いい意味で気持ち悪さの残る怪談体験を経て、このイベントもいよいよ終盤へと突入します。

【ライブ】市松寿ゞ謡

昼の部と同じく不思議な黒電話が登場したところで、夜の部のライブパートがスタート。最初にステージ上に登場したのは、市松寿ゞ謡さんです。

登場時のインパクトもそうですが、歌って踊る空間を取り巻く情報量がすごい! リアルのライブ会場で歌声を聴けるのは貴重な機会ということもあり、楽しみにしていた人も多かったようです。

イヤモニを装着したライブならではの姿で、「花嵐」「お気持ち表明」「ミッドノクターン」を披露。最後は「いちまのBON DANCE」で、お客さんも一緒になって盆踊りを楽しみました。

【ライブ】Dr.マキダシ

三度登場したDr.マキダシさんですが、ここからはラッパーとしての本領発揮。

それまでの椅子に座りながらの淡々とした語りから一転、ステージ上を行き来し、ノリノリでライムを刻みます。

客席を見れば、その姿に引き寄せられるかのようにしてステージ近くへと集まり、リズムに乗って動き始める人・人・人。ライブ慣れしているお客さんたちが「そういえばここはエンタスだった!」と思い出したかのように体を揺らし始めたことで、 フロアも徐々に湧き上がっていきます。

全身の動きと表情で感情を訴えかけることのできる“ニンゲン”の出演者代表として、観客のボルテージを最高潮へと導いたDr.マキダシさん。その熱を、この展覧会のエンディングへと繋ぎます。

【ライブ】駄ゞ田メダ&惑星ちる&奇屋敷ゾンゾン&市松寿ゞ謡

ステージの最後を飾ったのは、このイベントのテーマソング。
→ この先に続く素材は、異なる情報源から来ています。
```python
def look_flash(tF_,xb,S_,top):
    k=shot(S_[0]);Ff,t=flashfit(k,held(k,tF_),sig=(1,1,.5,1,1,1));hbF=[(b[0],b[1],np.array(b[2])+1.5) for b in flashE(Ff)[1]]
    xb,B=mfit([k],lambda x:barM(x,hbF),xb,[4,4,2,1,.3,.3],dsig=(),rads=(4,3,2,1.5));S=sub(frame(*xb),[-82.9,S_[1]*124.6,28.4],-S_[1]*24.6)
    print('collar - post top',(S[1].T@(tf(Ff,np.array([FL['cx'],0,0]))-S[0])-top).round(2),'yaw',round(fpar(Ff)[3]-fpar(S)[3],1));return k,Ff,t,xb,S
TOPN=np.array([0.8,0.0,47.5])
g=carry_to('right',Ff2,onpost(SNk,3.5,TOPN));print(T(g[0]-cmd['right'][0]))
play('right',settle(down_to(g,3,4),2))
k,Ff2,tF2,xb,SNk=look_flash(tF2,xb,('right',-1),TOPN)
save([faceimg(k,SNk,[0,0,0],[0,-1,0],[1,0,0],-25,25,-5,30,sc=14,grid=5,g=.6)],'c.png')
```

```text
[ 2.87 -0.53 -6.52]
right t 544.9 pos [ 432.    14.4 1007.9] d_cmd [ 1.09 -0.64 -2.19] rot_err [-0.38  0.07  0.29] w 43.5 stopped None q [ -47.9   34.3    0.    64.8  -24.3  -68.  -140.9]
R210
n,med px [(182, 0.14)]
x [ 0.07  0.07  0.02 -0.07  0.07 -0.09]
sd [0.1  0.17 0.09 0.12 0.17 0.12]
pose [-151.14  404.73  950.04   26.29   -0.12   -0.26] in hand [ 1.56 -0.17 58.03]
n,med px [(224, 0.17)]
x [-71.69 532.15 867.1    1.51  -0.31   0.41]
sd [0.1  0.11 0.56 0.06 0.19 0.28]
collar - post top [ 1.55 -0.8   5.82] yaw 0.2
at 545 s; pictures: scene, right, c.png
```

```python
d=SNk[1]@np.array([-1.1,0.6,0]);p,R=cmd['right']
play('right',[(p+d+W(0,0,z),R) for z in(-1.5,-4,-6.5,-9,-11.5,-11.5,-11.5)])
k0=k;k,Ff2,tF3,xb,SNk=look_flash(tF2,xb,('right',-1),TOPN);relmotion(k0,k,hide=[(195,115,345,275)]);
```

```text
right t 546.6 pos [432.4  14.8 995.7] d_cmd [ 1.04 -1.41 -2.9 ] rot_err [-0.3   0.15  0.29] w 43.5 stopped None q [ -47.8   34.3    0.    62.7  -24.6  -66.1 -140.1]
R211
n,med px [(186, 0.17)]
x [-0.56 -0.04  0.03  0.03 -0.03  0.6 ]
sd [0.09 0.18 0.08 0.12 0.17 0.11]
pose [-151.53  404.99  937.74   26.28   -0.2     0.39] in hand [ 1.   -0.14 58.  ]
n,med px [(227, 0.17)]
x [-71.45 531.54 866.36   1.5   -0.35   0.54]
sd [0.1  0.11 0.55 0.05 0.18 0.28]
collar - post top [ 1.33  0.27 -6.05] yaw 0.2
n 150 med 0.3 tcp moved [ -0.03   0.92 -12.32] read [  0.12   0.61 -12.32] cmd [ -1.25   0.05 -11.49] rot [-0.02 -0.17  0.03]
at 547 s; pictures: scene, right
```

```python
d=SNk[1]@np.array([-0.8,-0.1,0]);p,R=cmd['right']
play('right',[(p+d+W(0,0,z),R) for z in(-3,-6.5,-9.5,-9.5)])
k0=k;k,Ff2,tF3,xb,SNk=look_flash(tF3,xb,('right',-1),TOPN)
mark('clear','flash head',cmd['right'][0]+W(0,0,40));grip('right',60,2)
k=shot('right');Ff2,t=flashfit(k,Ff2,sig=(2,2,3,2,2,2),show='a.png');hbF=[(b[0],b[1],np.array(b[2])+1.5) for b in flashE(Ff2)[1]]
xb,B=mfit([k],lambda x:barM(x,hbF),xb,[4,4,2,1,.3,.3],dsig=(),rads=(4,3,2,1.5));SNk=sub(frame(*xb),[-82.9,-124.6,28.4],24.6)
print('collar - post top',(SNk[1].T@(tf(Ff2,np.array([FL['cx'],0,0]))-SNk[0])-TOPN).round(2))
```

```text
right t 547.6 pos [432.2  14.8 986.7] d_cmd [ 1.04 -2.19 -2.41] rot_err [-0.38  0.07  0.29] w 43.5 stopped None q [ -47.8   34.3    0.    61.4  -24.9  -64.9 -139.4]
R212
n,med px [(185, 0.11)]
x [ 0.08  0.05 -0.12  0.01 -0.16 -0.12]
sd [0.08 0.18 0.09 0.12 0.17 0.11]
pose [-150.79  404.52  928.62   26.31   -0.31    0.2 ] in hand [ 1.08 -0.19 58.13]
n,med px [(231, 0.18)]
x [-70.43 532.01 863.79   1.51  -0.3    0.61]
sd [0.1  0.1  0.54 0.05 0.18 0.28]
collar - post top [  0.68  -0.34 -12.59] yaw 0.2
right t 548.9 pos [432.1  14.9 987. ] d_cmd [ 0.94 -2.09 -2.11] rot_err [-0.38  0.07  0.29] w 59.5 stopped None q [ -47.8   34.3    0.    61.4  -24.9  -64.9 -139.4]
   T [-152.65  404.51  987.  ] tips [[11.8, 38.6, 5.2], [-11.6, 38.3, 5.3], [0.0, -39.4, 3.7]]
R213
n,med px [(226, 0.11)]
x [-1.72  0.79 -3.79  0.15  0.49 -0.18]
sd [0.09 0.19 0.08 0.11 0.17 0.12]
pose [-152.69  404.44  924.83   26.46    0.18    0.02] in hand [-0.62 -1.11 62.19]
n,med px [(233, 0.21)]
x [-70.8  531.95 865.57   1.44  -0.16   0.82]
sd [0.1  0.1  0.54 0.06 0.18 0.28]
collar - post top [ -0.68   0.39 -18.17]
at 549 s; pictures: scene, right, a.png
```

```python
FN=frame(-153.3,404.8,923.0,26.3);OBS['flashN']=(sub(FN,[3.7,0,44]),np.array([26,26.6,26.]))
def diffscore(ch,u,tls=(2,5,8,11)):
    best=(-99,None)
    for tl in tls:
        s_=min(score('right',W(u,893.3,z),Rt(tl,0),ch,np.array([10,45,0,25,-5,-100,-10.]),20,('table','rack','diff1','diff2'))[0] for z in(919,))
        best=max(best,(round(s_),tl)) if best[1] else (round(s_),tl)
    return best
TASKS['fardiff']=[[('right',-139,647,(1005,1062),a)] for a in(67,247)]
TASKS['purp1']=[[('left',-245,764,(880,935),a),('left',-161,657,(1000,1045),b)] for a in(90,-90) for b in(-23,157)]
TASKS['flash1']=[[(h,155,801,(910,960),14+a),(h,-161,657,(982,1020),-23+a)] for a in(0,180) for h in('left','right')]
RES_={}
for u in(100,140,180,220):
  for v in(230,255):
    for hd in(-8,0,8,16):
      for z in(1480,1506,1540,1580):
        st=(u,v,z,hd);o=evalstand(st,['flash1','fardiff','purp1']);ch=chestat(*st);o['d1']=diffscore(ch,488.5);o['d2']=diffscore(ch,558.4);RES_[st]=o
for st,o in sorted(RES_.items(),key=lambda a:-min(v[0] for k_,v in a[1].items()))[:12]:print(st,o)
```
そう、このヒトデナシ展覧会には、この日のために作られたテーマ曲があるのです。

その名もずばり、「ヒトデナシ展覧会」。歌うのは、駄ゞ田メダさん、惑星ちるさん、奇屋敷ゾンゾンさん、市松寿ゞ謡さんの4人です。

参加者も出演者も一緒に集まって歌う、最後の1曲。声を張り上げての掛け合いでは大いに盛り上がり、ラストは歓声と拍手、大勢の笑顔に包まれてのエンディングとなりました。

撮影後記

大盛況のうちに幕を閉じた、ヒトデナシ展覧会。

概要と参加者をパッと見たかぎりでは、「ホラー系VTuberが集まったコンセプトイベント」のように映るかもしれません。ですが、実際に通して参加してみた一個人の感想としては、VTuberとしてのジャンルやスタンスの枠を超えた、「人であろうがなかろうが、今ここに集った全存在を肯定し、みんなで一緒になって楽しむイベント」だったように感じます。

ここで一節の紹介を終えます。